El pire en blanco y negro de las películas de los cuarenta-cincuenta.
Pedro Infante y Tony Aguilar vestidos de policías
recorriendo en sus motos el atardecer infinito de México.
Y alguien llora pero no somos nosotros.
Si escucháramos con atención podríamos oír los portazos de la historia o del destino.
Pero nosotros sólo escuchamos los hipos de alguien que llora
en alguna parte.
Y Mario se pone a leer poemas.
Le lee poemas a Darío, la voz de Mario tan hermosa mientras afuera cae la lluvia,
y Darío susurra que le gustan los poetas franceses.
Poetas que sólo él y Mario y yo conocemos.
Muchachos de la entonces inimaginable ciudad de París con los ojos enrojecidos por el
suicidio.
¡Cuánto le gustan!
Como a mí me gustaban las calles de México en 1968.
Tenía entonces quince años y acababa de llegar.
Era un emigrante de quince años pero las calles de México lo primero que me dicen es
que allí todos somos emigrantes, emigrantes del Espíritu.
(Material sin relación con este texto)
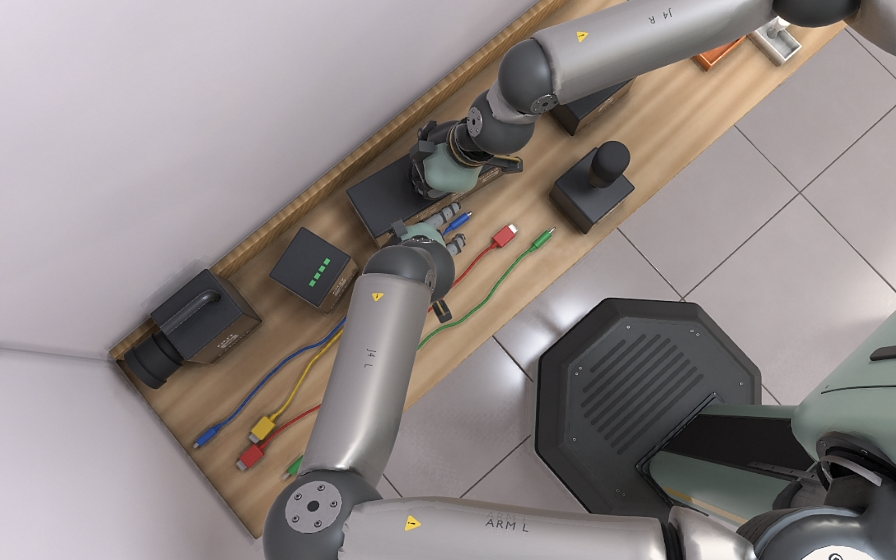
Ah, las hermosas, las nunca demasiado ponderadas, las terribles
calles de México colgando del abismo
mientras las demás ciudades del mundo
se hunden en lo uniforme y silencioso.
Y los muchachos, los valientes muchachos homosexuales estampados como santos
fosforescentes en todos estos años, desde 1968 hasta 1976.
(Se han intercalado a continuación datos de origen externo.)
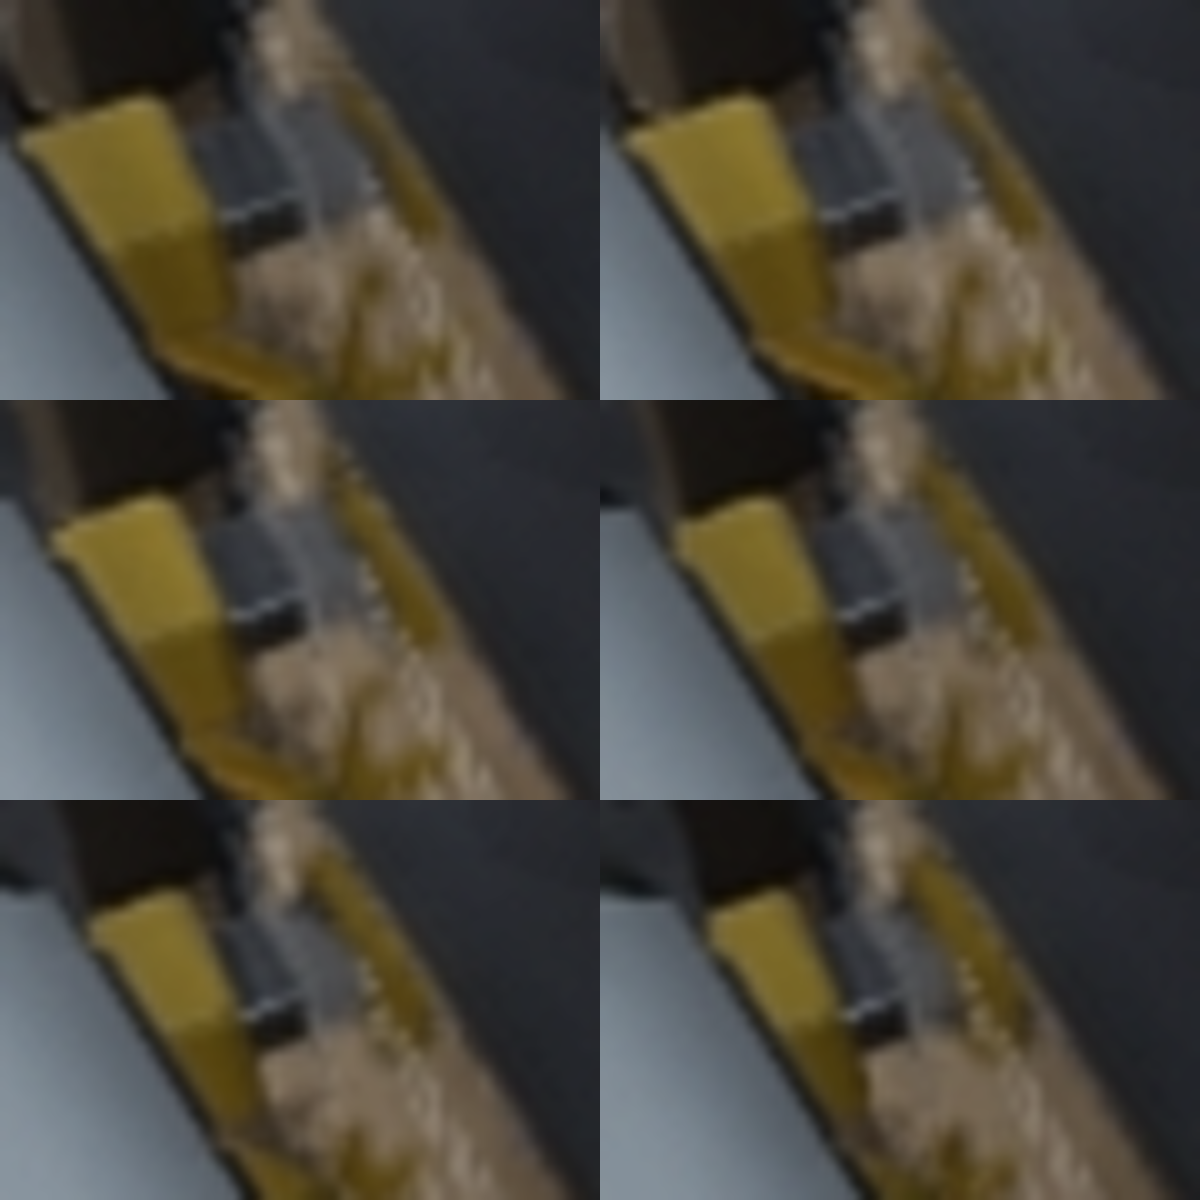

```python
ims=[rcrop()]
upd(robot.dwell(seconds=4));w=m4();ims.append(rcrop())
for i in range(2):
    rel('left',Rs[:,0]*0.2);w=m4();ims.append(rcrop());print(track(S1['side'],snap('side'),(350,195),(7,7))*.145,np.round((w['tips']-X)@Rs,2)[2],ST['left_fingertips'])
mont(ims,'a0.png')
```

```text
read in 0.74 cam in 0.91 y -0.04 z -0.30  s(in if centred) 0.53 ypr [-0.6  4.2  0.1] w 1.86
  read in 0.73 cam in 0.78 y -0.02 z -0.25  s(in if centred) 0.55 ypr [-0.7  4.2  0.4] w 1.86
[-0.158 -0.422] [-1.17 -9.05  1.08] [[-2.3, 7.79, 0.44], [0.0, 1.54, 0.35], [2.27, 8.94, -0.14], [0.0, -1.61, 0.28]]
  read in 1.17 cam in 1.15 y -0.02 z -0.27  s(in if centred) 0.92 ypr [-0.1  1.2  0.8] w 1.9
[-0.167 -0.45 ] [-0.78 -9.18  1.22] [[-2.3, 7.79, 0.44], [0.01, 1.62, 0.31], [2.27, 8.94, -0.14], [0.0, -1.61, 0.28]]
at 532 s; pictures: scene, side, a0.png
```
Como en un túnel del tiempo, el hoyo que aparece donde menos te lo esperas,
el hoyo metafísico de los adolescentes maricas que se enfrentan
−¡más valientes que nadie!− a la poesía y a la adversidad.
Pero es el año 1976 y la cabeza de Darío Galicia tiene las marcas indelebles de una
trepanación.
Es el año previo de los adioses
que avanza como un enorme pájaro drogado
por los callejones sin salida de una vecindad
detenida en el tiempo.
Como un río de negra orina que circunvala la arteria principal de México,
río hablado y navegado por las ratas negras de Chapultepec,
río-palabra, el anillo líquido de las vecindades perdidas en el tiempo.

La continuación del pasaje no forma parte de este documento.